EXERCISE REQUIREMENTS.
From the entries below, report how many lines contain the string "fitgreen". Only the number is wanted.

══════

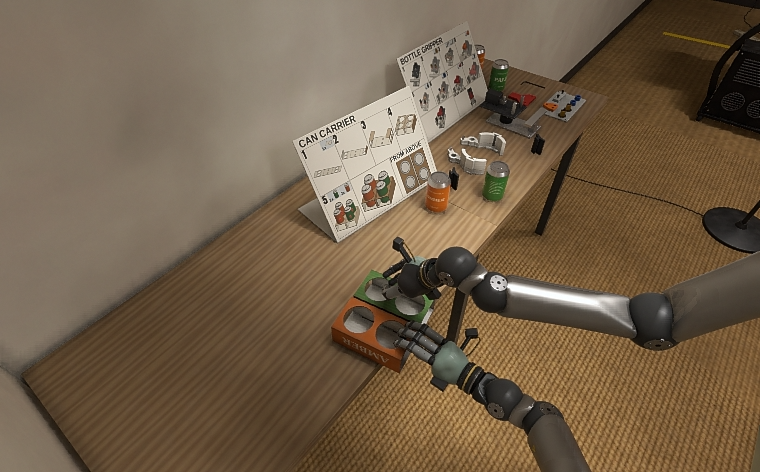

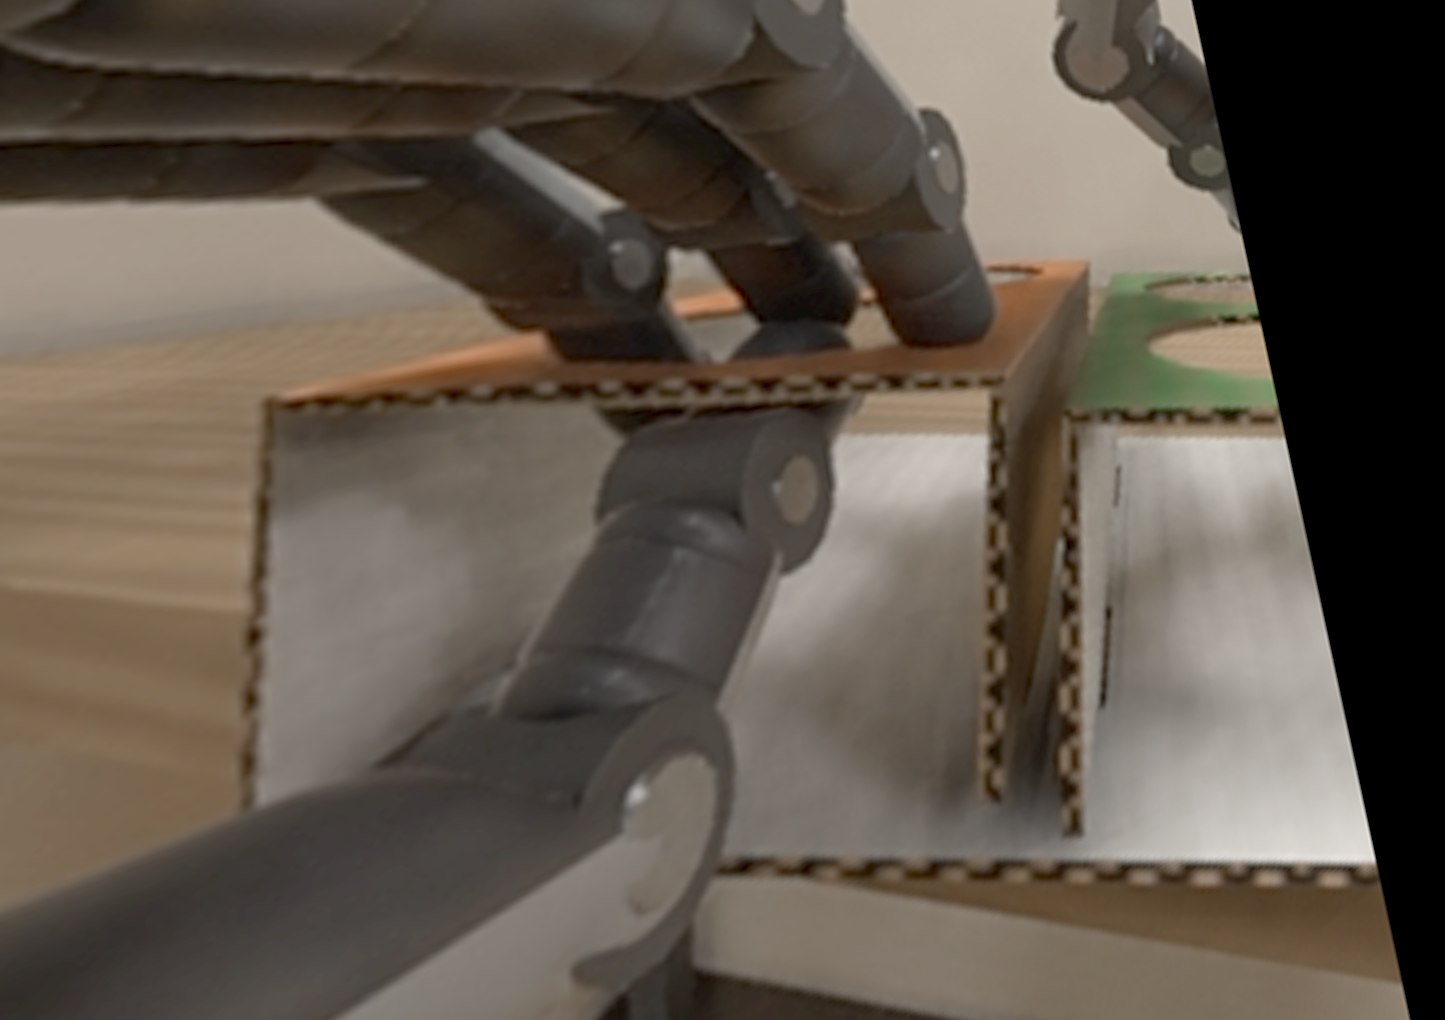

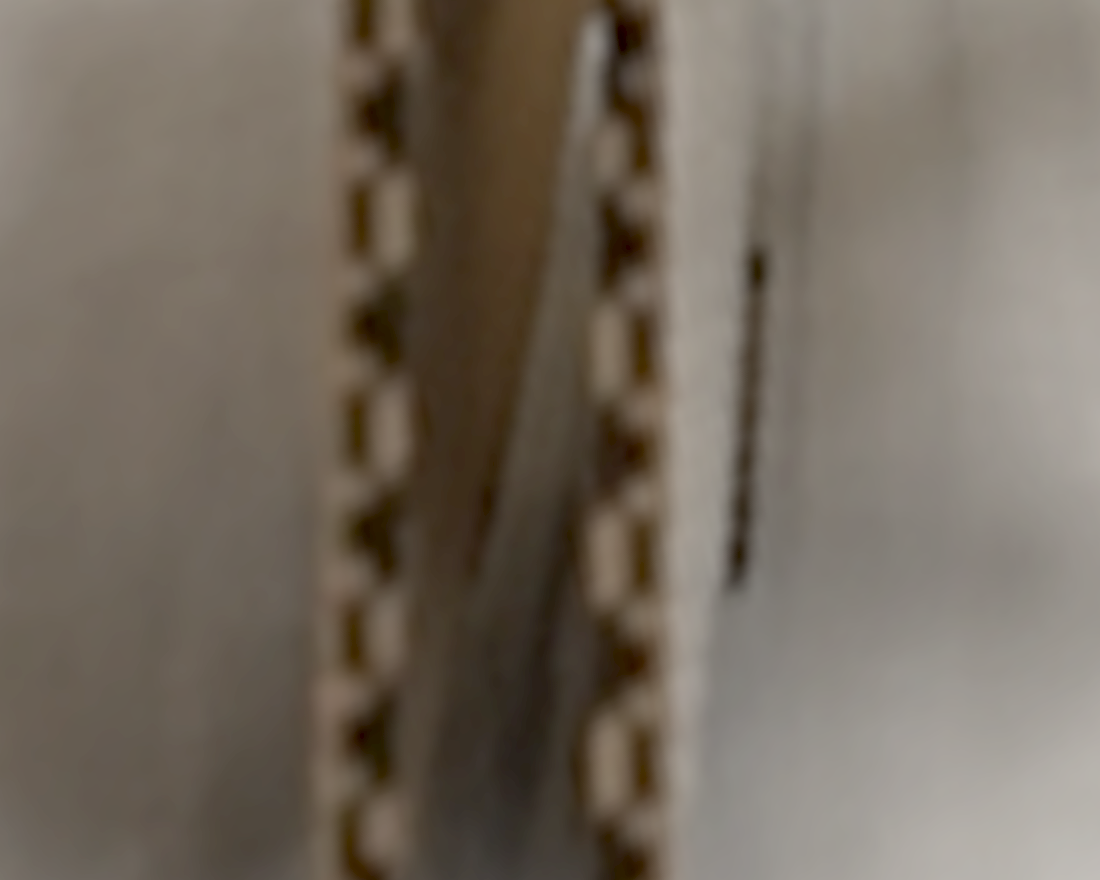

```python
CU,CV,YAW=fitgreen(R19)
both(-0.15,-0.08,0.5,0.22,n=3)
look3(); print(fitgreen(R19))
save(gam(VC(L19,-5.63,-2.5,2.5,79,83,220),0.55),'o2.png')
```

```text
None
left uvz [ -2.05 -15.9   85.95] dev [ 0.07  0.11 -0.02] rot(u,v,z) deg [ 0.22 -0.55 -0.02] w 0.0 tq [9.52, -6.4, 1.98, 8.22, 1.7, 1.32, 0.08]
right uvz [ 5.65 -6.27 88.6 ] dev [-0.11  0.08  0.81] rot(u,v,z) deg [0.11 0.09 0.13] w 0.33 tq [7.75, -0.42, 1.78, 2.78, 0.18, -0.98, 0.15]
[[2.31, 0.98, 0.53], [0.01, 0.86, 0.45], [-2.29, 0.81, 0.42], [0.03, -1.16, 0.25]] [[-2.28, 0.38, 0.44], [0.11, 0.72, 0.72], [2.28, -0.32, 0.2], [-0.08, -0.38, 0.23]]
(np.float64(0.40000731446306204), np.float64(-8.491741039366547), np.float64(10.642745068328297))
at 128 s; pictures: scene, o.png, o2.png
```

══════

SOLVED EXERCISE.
2